Georgia, United States 1927:

“They gone Flossy?” Granny Flo called from the back room window.

“Yes Ma’am.” The girl called back reluctantly. She had up until then been enjoying the reprieve a cool noon breeze offered from the cloying Georgia heat.

She’d been tasked by Granny to keep an eye on the two girls who’d been boarding with them and had been amusing herself by creeping about after them all morning. They seemed a nice enough pair, she enjoyed eavesdropping on their conversations, and listening in on their scathing gossip. Now they were away, gone to a church luncheon they had said, but with rouged lips and hair done up in a marcel wave, Flossy doubted that very much. Still, she was in no hurry to go back into that stifling old house and boil in her own sweat, no thank you!

How those two girls tolerated living in the back room she’d never know. There wasn’t a time during the day where that God forsaken hovel wasn’t absolutely sweltering. It was as Granny had so aptly put it “Hotter than the fires of Damnation.”

“Good!” Granny laughed in her wry way. “You get in here and help me give this room a good scrubbing!”

 Flossy

Flossy shuffled her feet, taking the smallest steps she could manage back to that awful old room. What was the point in scrubbing it down? It was so hot in that torrid pit that the paint on the walls bubbled and peeled away not two days after being laid down. It had just been last year that Granny gave up on trying to put a coat of varnish on the wooden floors. Without fail, the stuff boiled where it lay, frothing up and never drying beyond a gummy sap paste, that captured shoes and swallowed fallen earrings and buttons into it’s mire. In the end, the filth had to be scraped up from the floorboards, and that was a day Flossy would have been all too happy to have wiped from her recollection.

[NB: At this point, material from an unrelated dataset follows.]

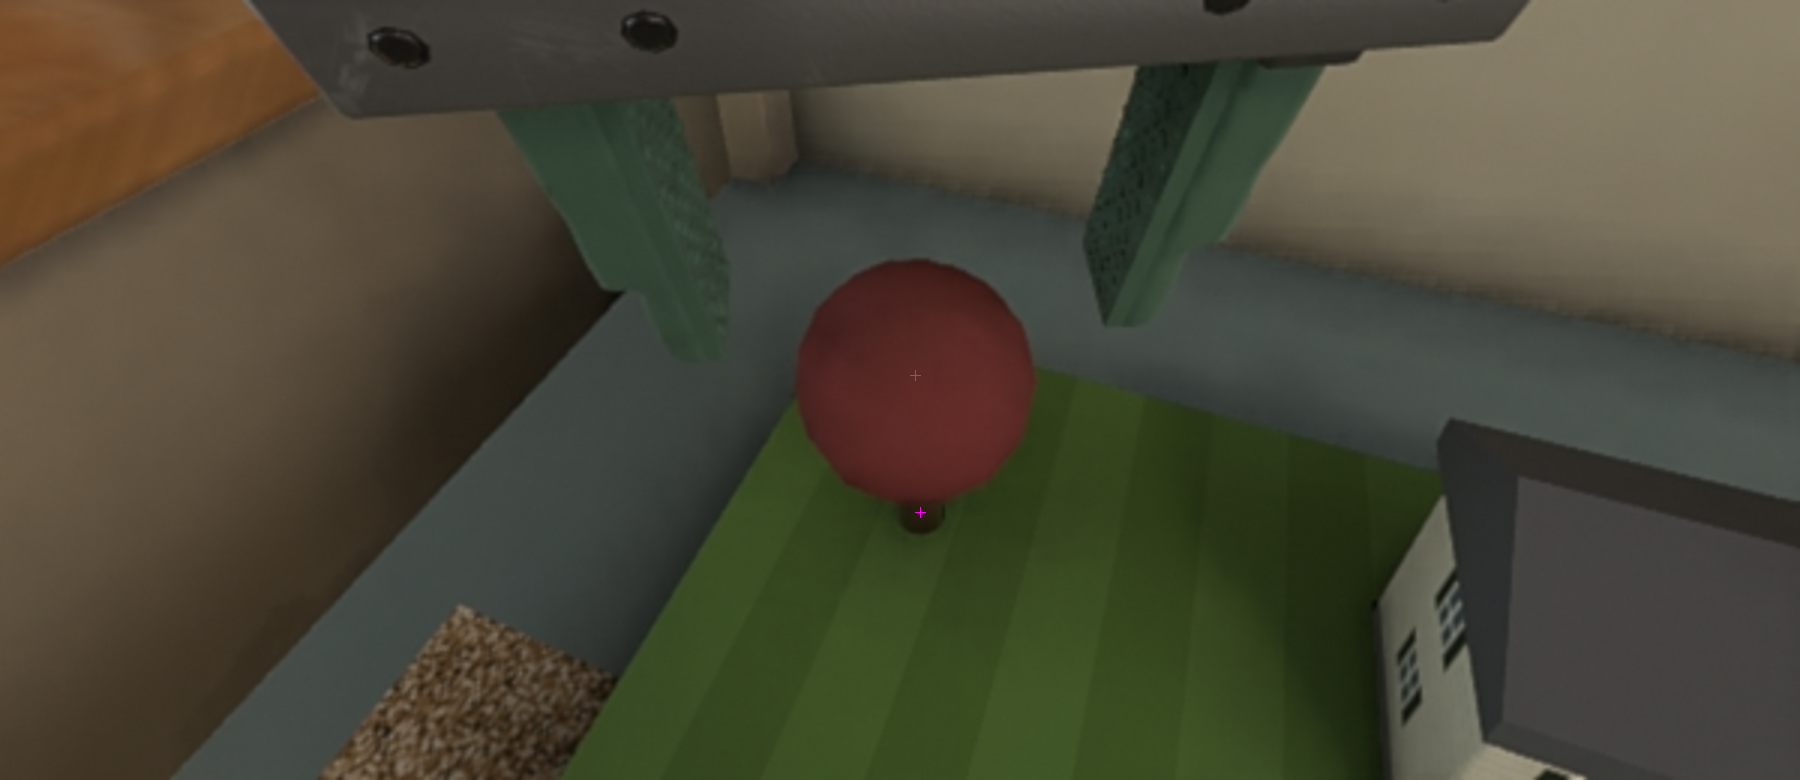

The room always had an ugly smell to it, somewhere between rotting eggs and the scent of a match just after it’s been struck. The smell got so thick in there sometimes that it sent Flossy running to the window to make sick. She could only hope those girls living back there had at some point lost their sense of smell.

When the girl had finally inched her way to the room, Granny was waiting with a bucket of suds and two mops. She didn’t say a word to the stubborn girl, instead, she cocked her one good eye in such a way that Flossy withered with guilt, and quickly snatched up a mop in her hands. The two got to work scrubbing down the floors.

As Flossy slopped the mop about, she soon realized that there was no soap in this wash. It had an pungent, spicy smell to it and a muddy, dishwater color. As if reading the girl’s mind, Granny laughed out loud at her bewilderment.

“Goodness, took you that long to notice a thing like that?” The old woman chuckled. “No, it’s not soap, not soap at all!” She crowed.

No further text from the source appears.